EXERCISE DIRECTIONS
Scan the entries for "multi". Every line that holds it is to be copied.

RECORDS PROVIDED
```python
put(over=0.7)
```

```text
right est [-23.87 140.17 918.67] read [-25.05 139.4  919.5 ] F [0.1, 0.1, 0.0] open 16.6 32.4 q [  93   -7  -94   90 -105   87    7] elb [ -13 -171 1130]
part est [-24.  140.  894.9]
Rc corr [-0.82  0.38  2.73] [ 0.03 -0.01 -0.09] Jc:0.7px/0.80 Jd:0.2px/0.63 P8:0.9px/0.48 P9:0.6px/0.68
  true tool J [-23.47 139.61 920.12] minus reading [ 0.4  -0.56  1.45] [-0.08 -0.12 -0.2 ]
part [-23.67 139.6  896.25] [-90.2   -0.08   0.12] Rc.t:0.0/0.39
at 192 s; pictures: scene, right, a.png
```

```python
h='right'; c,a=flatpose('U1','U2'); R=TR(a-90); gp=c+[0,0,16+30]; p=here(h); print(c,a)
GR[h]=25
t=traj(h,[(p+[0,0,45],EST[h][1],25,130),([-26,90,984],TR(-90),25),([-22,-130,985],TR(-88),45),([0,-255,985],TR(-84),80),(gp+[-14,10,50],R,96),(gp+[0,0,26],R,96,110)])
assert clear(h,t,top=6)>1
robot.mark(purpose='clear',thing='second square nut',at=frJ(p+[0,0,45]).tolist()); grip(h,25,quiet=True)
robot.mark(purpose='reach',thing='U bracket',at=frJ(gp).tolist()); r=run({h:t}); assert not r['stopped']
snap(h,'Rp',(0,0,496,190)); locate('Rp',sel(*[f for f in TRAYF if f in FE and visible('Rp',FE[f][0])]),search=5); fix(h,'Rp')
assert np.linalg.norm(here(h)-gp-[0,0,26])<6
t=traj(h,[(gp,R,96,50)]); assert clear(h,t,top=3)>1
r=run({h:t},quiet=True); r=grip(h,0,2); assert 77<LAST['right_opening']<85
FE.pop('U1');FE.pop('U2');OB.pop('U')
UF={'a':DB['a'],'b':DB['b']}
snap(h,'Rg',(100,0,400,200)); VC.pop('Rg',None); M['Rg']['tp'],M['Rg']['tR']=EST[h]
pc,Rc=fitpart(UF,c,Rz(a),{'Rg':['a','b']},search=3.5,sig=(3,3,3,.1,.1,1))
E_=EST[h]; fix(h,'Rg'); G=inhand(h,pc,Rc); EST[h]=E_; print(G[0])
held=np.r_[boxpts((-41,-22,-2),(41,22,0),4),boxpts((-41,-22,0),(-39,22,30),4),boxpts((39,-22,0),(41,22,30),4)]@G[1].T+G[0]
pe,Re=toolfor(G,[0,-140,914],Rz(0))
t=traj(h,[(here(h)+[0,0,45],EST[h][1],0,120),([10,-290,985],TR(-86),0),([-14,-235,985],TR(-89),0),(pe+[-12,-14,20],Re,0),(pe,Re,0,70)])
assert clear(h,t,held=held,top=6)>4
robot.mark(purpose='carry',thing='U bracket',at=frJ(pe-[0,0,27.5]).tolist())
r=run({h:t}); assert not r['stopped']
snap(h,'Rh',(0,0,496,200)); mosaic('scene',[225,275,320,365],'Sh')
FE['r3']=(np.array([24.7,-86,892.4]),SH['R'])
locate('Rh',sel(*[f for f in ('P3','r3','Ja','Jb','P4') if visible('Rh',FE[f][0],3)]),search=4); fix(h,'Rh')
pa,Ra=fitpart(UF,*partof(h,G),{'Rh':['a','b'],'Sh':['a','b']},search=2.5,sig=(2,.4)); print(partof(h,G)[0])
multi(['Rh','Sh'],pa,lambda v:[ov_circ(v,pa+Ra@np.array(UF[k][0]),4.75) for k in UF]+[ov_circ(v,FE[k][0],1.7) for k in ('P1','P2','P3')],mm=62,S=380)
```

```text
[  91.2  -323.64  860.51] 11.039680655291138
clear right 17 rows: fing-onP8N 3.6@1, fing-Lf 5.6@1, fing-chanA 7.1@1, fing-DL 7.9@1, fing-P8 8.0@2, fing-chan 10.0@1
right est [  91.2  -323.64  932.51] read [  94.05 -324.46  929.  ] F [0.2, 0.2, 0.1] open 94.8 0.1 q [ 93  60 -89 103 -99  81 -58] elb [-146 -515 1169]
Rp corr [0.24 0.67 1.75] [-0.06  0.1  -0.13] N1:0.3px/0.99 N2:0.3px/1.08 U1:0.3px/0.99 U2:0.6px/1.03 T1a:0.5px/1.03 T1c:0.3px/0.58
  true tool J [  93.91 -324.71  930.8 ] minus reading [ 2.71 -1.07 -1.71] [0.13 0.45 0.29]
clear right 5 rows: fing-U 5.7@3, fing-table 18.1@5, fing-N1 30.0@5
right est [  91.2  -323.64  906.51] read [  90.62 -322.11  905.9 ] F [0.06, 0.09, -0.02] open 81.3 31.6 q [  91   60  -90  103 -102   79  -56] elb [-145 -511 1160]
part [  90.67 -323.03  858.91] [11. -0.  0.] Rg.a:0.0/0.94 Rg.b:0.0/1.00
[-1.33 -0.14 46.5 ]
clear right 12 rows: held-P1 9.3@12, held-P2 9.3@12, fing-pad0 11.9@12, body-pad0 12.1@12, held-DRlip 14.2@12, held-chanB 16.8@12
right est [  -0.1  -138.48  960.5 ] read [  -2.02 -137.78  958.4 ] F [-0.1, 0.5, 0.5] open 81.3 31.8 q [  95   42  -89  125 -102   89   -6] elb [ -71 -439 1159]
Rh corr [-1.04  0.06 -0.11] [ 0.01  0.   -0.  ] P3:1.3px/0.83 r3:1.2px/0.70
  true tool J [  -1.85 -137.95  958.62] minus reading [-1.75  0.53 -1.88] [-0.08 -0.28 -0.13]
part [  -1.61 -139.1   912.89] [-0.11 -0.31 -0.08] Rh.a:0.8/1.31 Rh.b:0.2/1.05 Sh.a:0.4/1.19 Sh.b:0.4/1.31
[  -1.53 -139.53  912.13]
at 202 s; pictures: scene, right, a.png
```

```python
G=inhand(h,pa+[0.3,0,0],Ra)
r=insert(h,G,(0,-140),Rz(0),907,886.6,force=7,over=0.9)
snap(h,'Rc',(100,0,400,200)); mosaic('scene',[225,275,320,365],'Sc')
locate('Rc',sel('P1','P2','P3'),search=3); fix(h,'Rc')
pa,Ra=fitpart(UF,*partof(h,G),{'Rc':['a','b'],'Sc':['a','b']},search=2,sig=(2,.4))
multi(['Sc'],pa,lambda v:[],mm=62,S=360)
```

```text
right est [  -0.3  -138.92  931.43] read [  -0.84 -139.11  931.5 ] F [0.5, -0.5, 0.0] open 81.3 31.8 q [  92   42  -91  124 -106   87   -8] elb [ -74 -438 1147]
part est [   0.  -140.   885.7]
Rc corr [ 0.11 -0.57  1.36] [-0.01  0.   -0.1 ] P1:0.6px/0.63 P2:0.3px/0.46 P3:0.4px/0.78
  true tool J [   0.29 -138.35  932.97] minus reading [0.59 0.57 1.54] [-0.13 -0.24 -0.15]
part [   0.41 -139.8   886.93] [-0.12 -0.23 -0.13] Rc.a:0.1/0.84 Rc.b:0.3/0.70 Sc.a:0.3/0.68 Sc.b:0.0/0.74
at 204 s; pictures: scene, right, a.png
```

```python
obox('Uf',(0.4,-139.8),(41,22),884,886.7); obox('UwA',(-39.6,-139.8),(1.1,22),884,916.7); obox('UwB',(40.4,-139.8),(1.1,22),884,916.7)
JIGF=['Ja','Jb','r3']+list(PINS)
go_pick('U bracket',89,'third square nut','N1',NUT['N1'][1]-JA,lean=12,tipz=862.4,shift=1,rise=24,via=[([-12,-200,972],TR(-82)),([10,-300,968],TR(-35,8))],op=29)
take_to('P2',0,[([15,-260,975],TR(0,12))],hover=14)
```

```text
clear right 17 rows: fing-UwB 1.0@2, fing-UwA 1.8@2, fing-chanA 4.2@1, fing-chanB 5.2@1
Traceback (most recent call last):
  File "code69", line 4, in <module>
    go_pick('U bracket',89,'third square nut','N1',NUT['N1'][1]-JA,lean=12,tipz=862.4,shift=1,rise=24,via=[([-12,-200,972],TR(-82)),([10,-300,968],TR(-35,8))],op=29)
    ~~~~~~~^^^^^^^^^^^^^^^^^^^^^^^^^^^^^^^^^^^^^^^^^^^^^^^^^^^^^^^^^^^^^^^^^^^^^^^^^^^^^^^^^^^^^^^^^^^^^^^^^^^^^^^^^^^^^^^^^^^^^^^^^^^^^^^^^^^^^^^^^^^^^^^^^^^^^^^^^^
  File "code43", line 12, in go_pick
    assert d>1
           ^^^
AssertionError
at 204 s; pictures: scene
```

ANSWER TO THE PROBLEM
multi(['Rh','Sh'],pa,lambda v:[ov_circ(v,pa+Ra@np.array(UF[k][0]),4.75) for k in UF]+[ov_circ(v,FE[k][0],1.7) for k in ('P1','P2','P3')],mm=62,S=380)
multi(['Sc'],pa,lambda v:[],mm=62,S=360)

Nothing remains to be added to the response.